Maybe I am naïve, but I hope that if we as journalists stop behaving like God’s gift to democracy and start looking at what we really do and what we really are (and not glibly, like in ‘of course we need to have self regulation’); if we start taking South Africa and its citizens, including the well meaning new politicians –even if they fumble- seriously, we may end up not being hated by all.

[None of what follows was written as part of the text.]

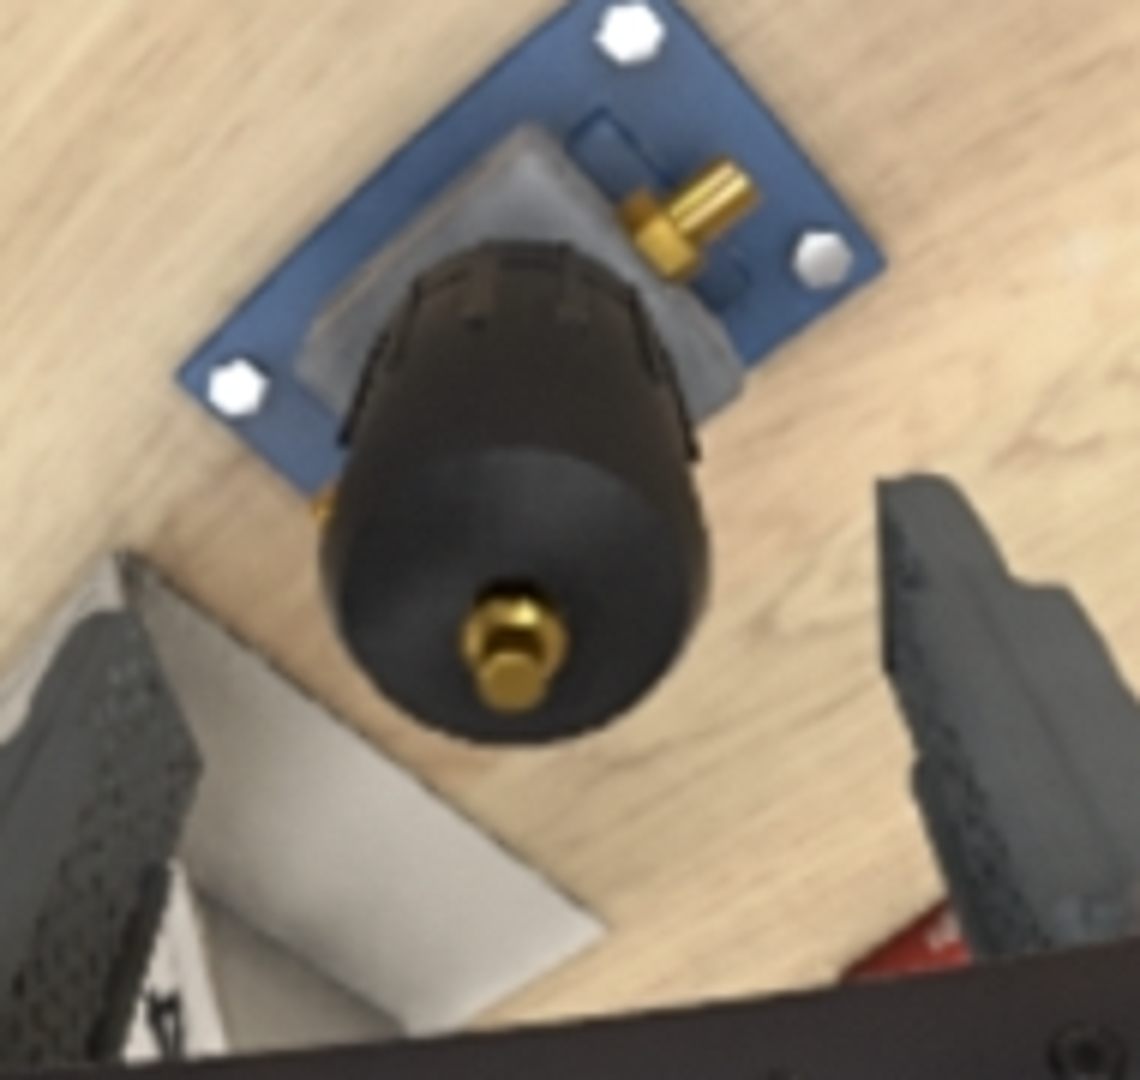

Of course, if we end up being hated by the looters, that is fine. If there is anything we can learn from the ANC, in the best traditions of Tambo and Mandela, it is this: talk and work with all well-meaning people: people who want to do the right things; people who know they can’t build Rome in a day, who are willing to learn and take criticism. Let’s not be foolish in our demands and expectations: the ANC, after all, never demanded of whites that they should join MK in their droves. Avoid going for individual players, try  to see where the ball is going. In the process, the buggers who are actually bad will become isolated. We’ll end up with the majority.

3 comments:

  1. Good piece for profound reflection there. Me thinks most of Africa's problems have been brought about by pseudo intellectuals who have ever tried to ape the West where they acquired their education. All the thievery, fraud, corruption, nepotism does not exist in purely African mellieux. In my country, large-scale embezzlement, fraud, corruption etc. started when a well educated individual took over the leadership of the country from a barely educated president. The uneducated have very little baggage and can easily afford to be transparent. But all these 'book people' sheme a lot and so have a lot to hide and are scared of 'inquisitive' press people. But we can't do without education and the educated, so where do we go from here? How I would have loved to have more time to elaborate.

    ReplyDelete
  2. Chief made me think. Especially when a few days later Mosibudi Mangena wrote in the Sunday Times how 'western education' has alienated elites in Africa from the people they should serve. Prudence Mbewu understood Chief immediately in that vein too. "First in Africa we have the rural people who rule themselves and they are not exposed to White House and laptops and all these things. Ten thousand Rands is enough to them, it's a lot. But when these guys go to university with the whites they start to realize what they've been missing and then they want it all." Her way forward would be -and this is supported by what Charles Rukuni once told me- to wait for the third generation to come to its senses and combine their power, class and wealth with 'community mindedness'.
    In the end I don't know if it is really the education, or the nouveau riche alienation that causes all the trouble. The Rockefellers were just as American as the American people of lowly background they despised. I suppose in Africa, because education is associated with the West, leaving your country, being with whites and speaking another language, the schism between the community and the elite is probably bigger still. Will we just have to wait it out or can media do something to speed up the process? I don't know.

    ReplyDelete
  3. I think the media is already doing something through the works of FAIR members and the sponsorship of those good people who finance the investigations carried out by journalists. However, even journalists themselves fall within this group of polarised Africans who are not on the natives'side of the 'we and them' divide. To the 'unadulterated' village African, journalists and what the French language press in my country calls "mangoie" (the eaters)are one and the same people: exploiters of the masses. They are all book people, who studied the coloniser's tricks in order to take over from where the colonialists left. All may not be lost though. Incessant focus on the deviant attitudes of the men on high by the investigative press would surely make a difference. If at first you don't succeed, try, try, try again.